ZombieLoad, RIDL, and Fallout – Microarchitectural Data Sampling vulnerabilities

Security update

Intel published this Tuesday on 14th of May a new class of vulnerabilities which are related to the already year-old speculative execution attacks. The newly-disclosed Microarchitectural Data Sampling (MDS) hardware vulnerabilities were found independently by multiple teams and are affecting most modern Intel CPUs.

Mds Vulnerability

Microarchitectural Data Sampling (MDS) vulnerabilities

Currently reported vulnerabilities called ZombieLoad, RIDL, and Fallout, as well as a fourth unnamed exploit, take advantage of the speculative execution attacks to allow attackers to leak private data across arbitrary security boundaries on a victim system. Intel has collectively titled these attacks as Microarchitectural Data Sampling, or MDS, side-channel vulnerabilities.

Unlike existing attacks, the new line of attacks can leak arbitrary in-flight data from CPU-internal buffers: Line Fill Buffers, Load Ports, Store Buffers, including data never stored in CPU caches. While MDS is related to the previous speculative execution attacks Specter and Meltdown, in contrast, it does not need to make assumptions about the memory layout in the target data and does not depend on the processor cache.

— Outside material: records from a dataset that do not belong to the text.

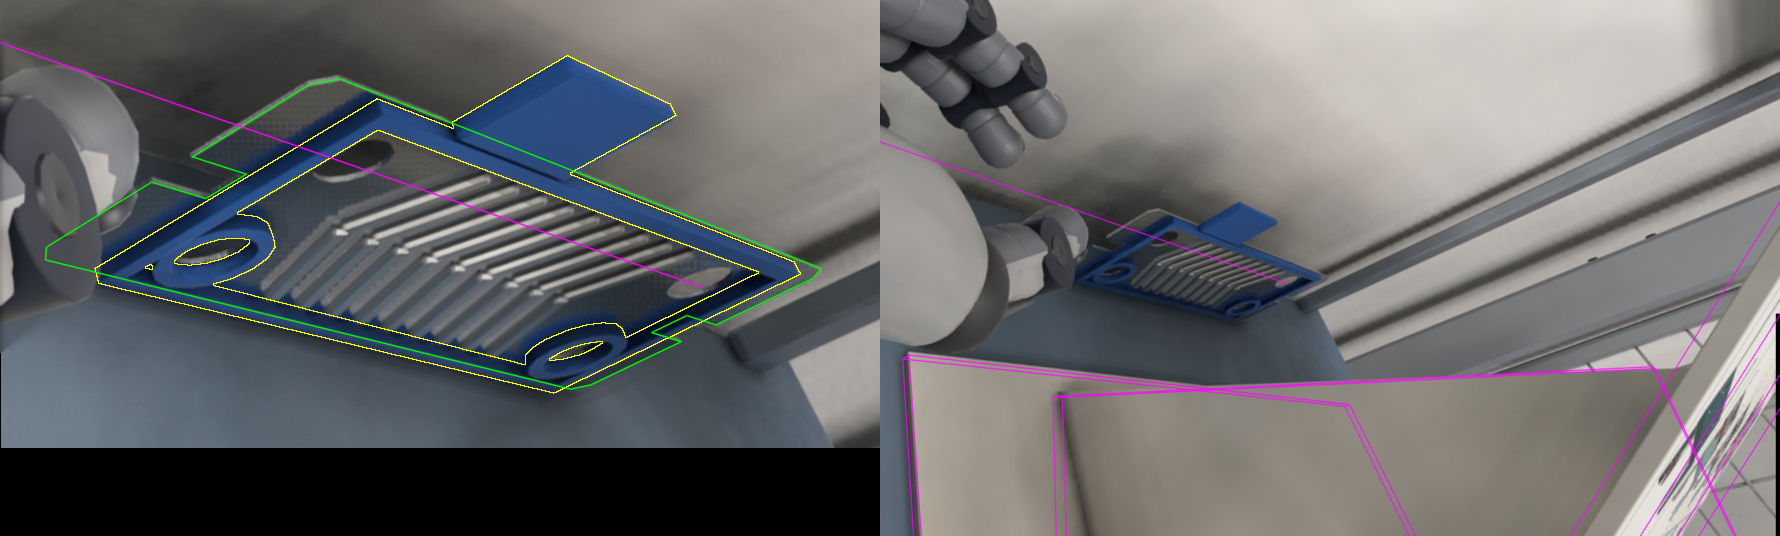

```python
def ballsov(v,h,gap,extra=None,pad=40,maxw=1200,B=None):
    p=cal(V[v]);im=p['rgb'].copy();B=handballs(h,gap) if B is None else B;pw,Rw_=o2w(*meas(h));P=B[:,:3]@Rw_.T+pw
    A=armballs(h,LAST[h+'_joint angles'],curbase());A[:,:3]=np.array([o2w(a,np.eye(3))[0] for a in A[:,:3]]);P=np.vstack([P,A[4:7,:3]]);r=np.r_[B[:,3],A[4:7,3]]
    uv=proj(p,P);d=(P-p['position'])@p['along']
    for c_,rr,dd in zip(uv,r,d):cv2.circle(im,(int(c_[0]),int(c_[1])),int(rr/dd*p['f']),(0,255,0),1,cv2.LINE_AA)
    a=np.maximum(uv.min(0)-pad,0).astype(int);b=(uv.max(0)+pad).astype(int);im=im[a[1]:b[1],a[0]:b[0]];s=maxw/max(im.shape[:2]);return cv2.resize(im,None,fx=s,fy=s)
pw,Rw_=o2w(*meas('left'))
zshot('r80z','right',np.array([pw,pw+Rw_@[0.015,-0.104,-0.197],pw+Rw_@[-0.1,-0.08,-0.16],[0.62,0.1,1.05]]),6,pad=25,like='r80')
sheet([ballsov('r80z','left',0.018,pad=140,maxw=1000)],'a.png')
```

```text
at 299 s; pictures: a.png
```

Leveraging these vulnerabilities, attackers who can run unprivileged code on the victim’s system with an affected Intel CPU, are able to steal data from other programs running on the same machine. According to the researchers, the attack can target shared cloud computing resources as well as personal computers via malicious JavaScript served by infected websites or advertisements.

Fortunately, like with the previous speculative execution vulnerabilities, there is no way to make targeted attacks against specific data or virtual machine. This is due to the guest servers having no way to choose which physical CPU core they use.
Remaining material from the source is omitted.